Dans la foulée, nouveau rideau soulevé, sur un francophone cette fois. La presse française attire en effet les convoitises étrangères. «Nous avons une grande chance en France, fait remarquer à Libération Jean-Clément Texier, président de Ringier France, les dossiers de journaux en recherche de capitaux ne manquent pas… Ça va, ça vient.» Le groupe zurichois Ringier, dont le patron, Michael Ringier, était récemment de passage à Paris, étudie le dossier. Il l’avait déjà fait en 1995. «Nous ne pouvons être indifférents au sort du Monde, notre associé dans le Temps [à 2%, Ringier en détenant 47%, ndlr]», justifie Jean-Clément Texier. Il modère cependant :«Demander un dossier et le regarder profondément ne veut pas dire être candidat.» Petit problème technique : le plafond d’investissement autorisé de sociétés hors Union européenne en France est à 20%. Jean-Clément Texier ne doute pas que la législation progresse rapidement. Ringier en tout cas «ne compte pas décider dans la précipitation comme on lance des dés sur une table». «Nous devons d’abord nous faire notre religion», conclut-il.

Les Européens

Quelle est «la religion» de Carlo de Benedetti, propriétaire du groupe L’Espresso, qui édite le magazine du même nom et le quotidien La Repubblica ? Difficile de savoir, son intérêt ne serait pour l’instant qu’officieux et il n’a pas encore rencontré le conseil de gérance de la Société des rédacteurs du Monde (SRM). Le groupe italien peut-il être associé à un autre candidat en recherche de partenaires pour faire la rue Michel ? Le groupe de communication espagnol Prisa (El País), qui est déjà un des principaux actionnaires du Monde (à 15,01%), est aussi intéressé. Mais il est actuellement confronté à de lourdes pertes et à une prise de contrôle par le fonds américain Liberty Acquisition.

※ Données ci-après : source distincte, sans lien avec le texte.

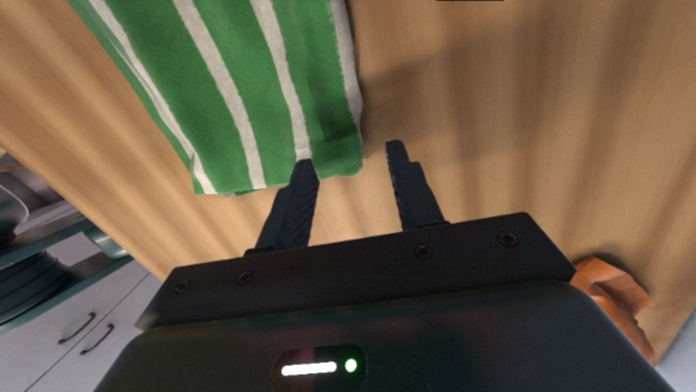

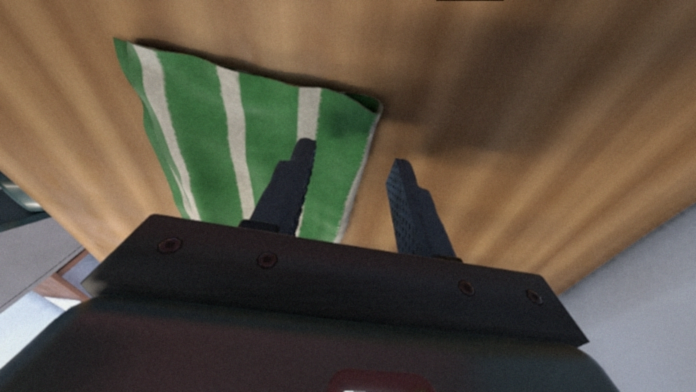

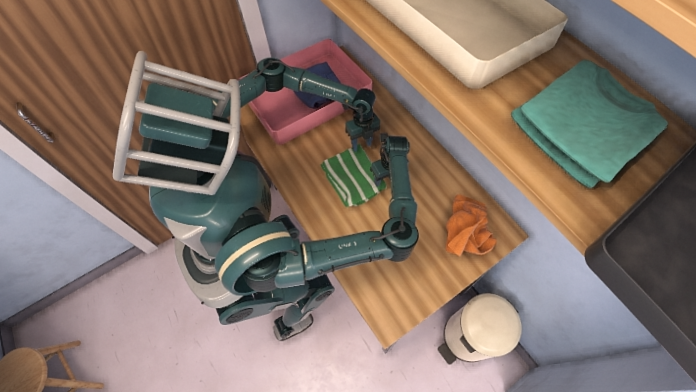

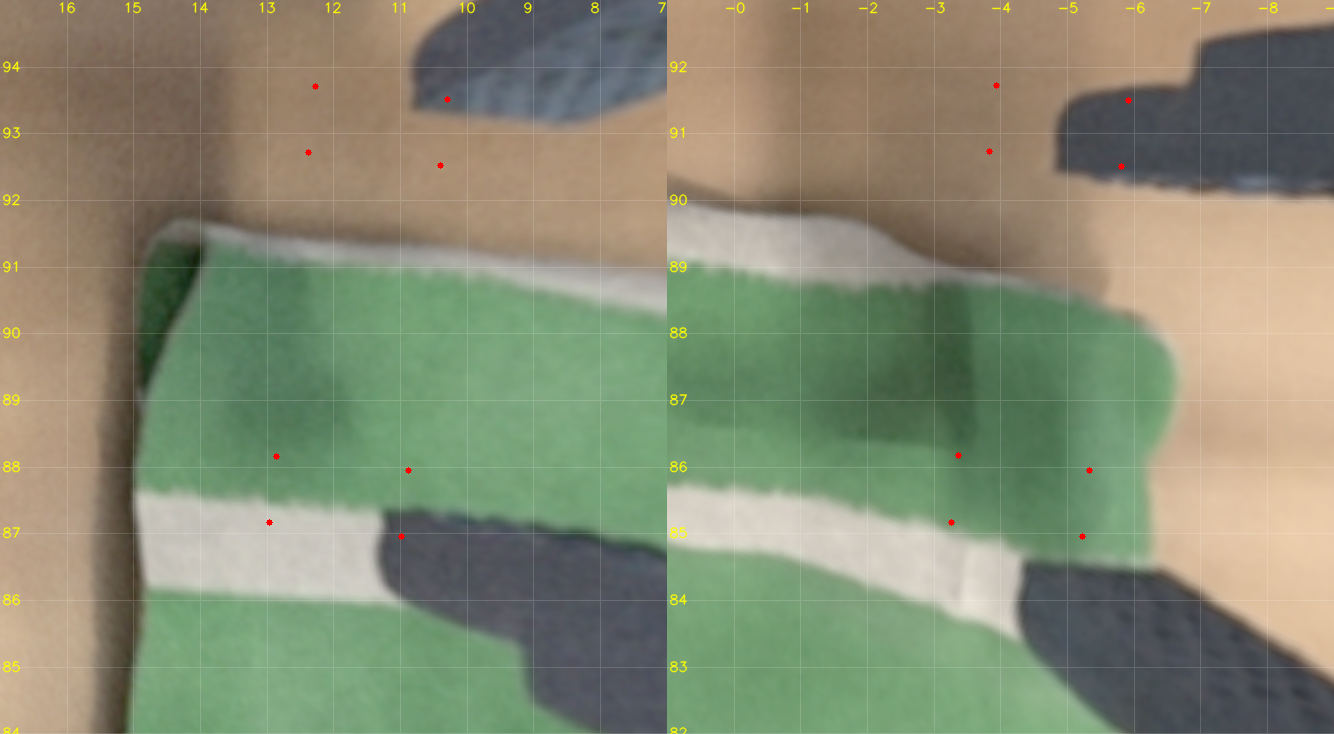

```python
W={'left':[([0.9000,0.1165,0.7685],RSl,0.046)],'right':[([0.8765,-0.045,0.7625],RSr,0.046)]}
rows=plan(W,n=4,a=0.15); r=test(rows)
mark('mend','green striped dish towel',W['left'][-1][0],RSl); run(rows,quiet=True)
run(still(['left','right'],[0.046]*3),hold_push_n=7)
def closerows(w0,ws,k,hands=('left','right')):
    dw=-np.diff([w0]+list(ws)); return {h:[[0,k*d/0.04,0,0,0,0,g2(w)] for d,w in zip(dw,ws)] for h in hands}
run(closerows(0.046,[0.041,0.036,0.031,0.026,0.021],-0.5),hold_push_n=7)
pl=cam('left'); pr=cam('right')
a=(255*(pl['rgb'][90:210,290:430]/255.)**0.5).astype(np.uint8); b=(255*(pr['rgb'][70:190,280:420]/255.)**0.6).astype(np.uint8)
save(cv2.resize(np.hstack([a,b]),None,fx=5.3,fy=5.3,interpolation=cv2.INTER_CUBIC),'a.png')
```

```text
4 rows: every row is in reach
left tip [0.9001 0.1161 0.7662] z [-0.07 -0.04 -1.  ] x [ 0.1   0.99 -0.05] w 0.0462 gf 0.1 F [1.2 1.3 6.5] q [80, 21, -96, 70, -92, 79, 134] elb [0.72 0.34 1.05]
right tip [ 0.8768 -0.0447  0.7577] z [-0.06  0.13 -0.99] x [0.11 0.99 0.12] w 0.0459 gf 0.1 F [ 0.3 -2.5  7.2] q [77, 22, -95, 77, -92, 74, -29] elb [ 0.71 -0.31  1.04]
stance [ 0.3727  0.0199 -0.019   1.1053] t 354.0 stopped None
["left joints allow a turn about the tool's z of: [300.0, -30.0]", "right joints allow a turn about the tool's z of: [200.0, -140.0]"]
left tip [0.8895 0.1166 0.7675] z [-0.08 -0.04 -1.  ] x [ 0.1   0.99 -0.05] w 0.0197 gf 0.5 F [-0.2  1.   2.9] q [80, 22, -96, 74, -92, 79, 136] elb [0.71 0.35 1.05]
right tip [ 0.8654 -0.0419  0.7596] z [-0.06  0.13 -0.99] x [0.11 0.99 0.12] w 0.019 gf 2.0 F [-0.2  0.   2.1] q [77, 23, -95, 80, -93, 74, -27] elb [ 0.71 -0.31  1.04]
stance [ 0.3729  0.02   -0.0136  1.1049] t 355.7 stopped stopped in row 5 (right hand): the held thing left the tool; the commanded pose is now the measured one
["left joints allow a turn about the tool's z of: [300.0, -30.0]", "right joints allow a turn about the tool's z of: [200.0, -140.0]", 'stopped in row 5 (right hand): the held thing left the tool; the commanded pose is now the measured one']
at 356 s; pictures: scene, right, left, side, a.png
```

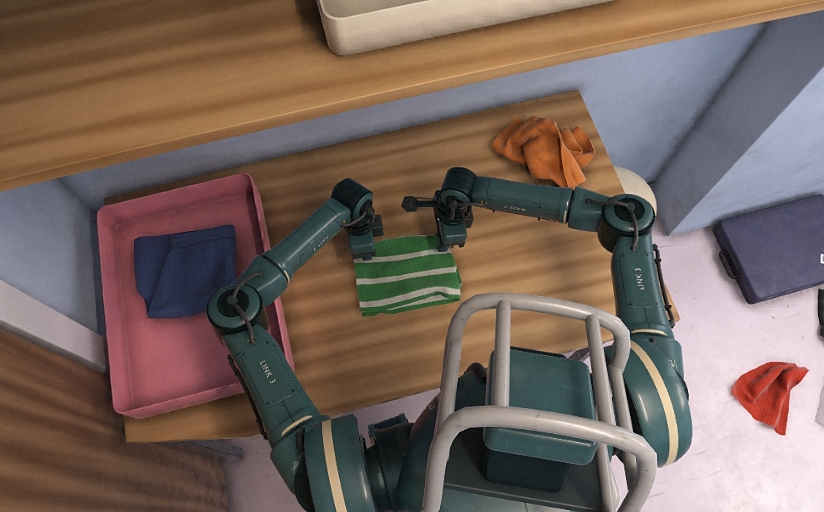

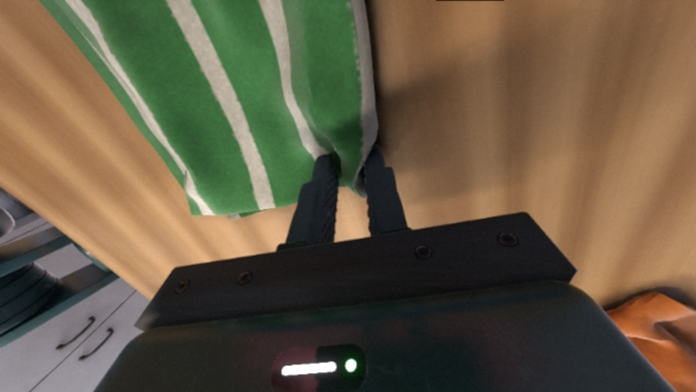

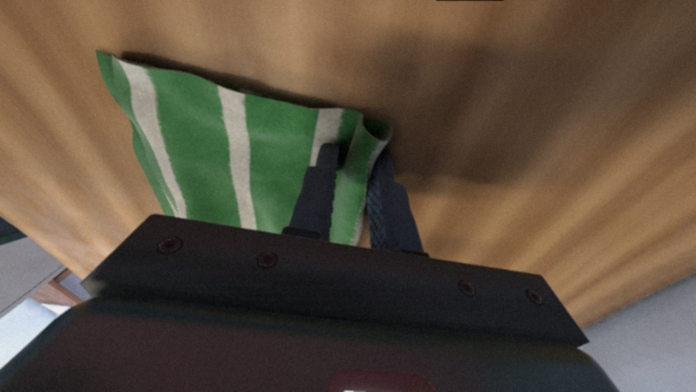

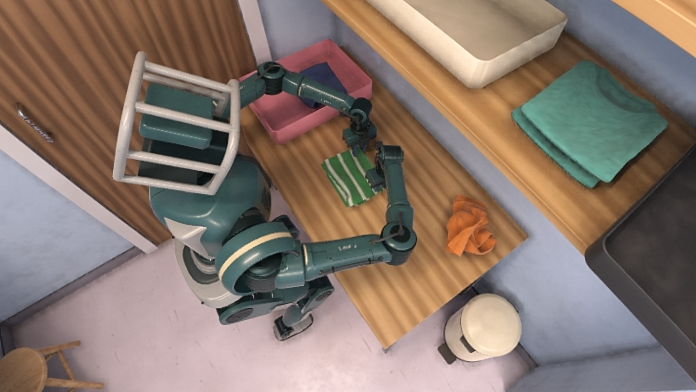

La date butoir pour le dépôt des offres fermes est fixée à la mi-juin, un conseil de surveillance se tenant le 14. Y aller seul, avec un autre ou passer son tour… Les prétendants réfléchissent encore. Une fois des offres fermes mises sur la table, le directoire fera une recommandation, même chose du côté de la SRM. Le 30 juin, une assemblée générale des actionnaires entérinera une option. Encore au moins quinze jours de presse-fiction, avant un autre Monde.